Polygon dichiara di aver raggiunto la neutralità di carbonio

Polygon si dichiara ecologista: In collaborazione con KlimaDAO, l’ecosistema Polygon ha ritirato 400.000 dollari in crediti di carbonio per compensare le emissioni di gas serra.

Polygon è una piattaforma di scalata di Ethereum che sta portando milioni di persone su Web3. Secondo un comunicato stampa diramato ieri, la piattaforma afferma che la sua rete ha raggiunto la neutralità in termini di emissioni di carbonio.

La pietra miliare è stata raggiunta sulla strada per diventare carbon negative. L’azienda intende farlo ritirando definitivamente 400.000 dollari di crediti di carbonio. Questo per compensare 104.794 tonnellate di gas serra. Il gas è stato emesso fin dagli inizi della blockchain.

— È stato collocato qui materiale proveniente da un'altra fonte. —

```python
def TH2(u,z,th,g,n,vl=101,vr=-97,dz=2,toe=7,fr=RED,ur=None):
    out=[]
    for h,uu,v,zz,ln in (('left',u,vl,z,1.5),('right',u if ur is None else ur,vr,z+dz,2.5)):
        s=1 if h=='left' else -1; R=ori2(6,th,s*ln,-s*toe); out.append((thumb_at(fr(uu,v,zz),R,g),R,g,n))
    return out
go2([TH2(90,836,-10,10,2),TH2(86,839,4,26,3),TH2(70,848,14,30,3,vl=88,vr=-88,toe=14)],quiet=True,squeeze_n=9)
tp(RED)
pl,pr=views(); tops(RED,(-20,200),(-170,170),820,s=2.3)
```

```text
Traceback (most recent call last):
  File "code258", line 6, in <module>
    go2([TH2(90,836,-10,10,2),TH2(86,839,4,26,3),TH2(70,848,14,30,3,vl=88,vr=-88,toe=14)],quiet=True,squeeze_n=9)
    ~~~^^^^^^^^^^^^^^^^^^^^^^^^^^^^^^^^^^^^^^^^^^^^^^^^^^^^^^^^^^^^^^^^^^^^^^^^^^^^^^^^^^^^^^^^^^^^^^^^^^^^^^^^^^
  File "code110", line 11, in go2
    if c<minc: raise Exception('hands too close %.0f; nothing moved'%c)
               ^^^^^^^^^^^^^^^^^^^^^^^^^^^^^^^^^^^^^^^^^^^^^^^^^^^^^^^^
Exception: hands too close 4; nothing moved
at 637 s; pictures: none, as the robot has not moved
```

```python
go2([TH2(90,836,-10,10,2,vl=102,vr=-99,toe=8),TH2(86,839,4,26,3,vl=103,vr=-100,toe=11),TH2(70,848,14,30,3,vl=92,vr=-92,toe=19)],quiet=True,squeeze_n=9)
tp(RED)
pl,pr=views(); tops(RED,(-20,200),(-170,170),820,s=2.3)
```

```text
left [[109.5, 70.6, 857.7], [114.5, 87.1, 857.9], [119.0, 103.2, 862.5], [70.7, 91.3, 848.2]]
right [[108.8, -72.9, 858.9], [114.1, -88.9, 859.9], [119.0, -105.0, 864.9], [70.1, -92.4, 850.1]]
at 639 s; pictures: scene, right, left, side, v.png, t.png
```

Polygon ha pubblicato il suo Green Manifesto ad aprile, impegnandosi a stanziare 20 milioni di dollari per iniziative che utilizzino Web3 per creare nuove soluzioni per il ritiro dei crediti di carbonio sulla catena.

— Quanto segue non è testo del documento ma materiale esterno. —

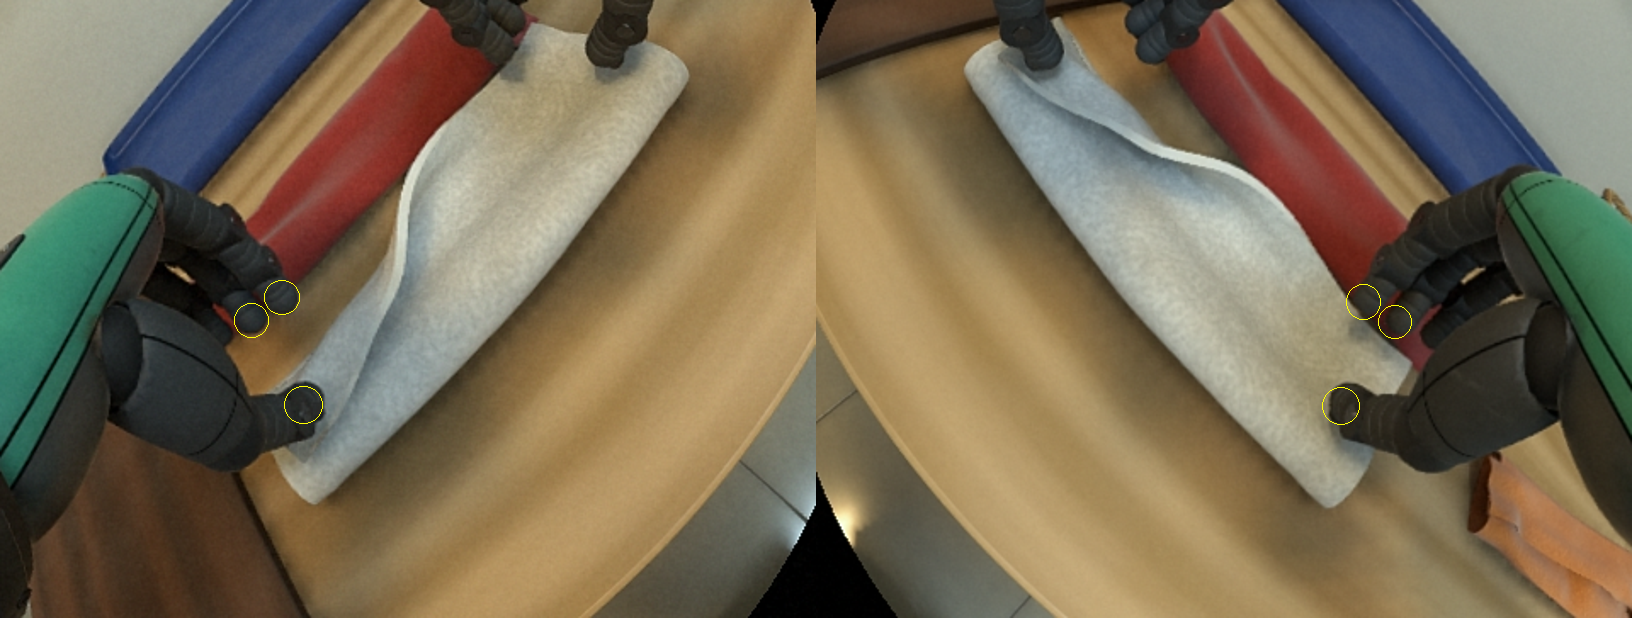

La piattaforma afferma: “La tecnologia blockchain rende la compensazione delle emissioni di anidride carbonica straordinariamente potente, in quanto i crediti di anidride carbonica di qualsiasi volume possono essere ritirati in totale trasparenza. Le entità possono acquistare compensazioni di carbonio, visualizzare i dati di mercato in tempo reale e accelerare l’erogazione di finanziamenti a progetti di carbonio ad alto impatto in tutto il mondo. Compensando le emissioni storiche dell’intera rete, Polygon ha garantito che ogni transazione – che si tratti del conio di un NFT o di una transazione DeFi – sia contabilizzata e il suo impatto ambientale sia compensato”.

Polygon claims to be squeaky green: In a collab with KlimaDAO, the Polygon ecosystem has retired $400,000 in carbon credits to offset greenhouse gas emissions.

Polygon e KlimaDAO

Polygon afferma di aver raggiunto l’obiettivo grazie alla collaborazione con KlimaDAO. “Si tratta di un collettivo decentralizzato di ambientalisti, sviluppatori e imprenditori che è ampiamente riconosciuto come pioniere nel nascente mercato del carbonio on-chain. KlimaDAO ha portato trasparenza e accessibilità ai mercati dei crediti volontari, altrimenti poco trasparenti”.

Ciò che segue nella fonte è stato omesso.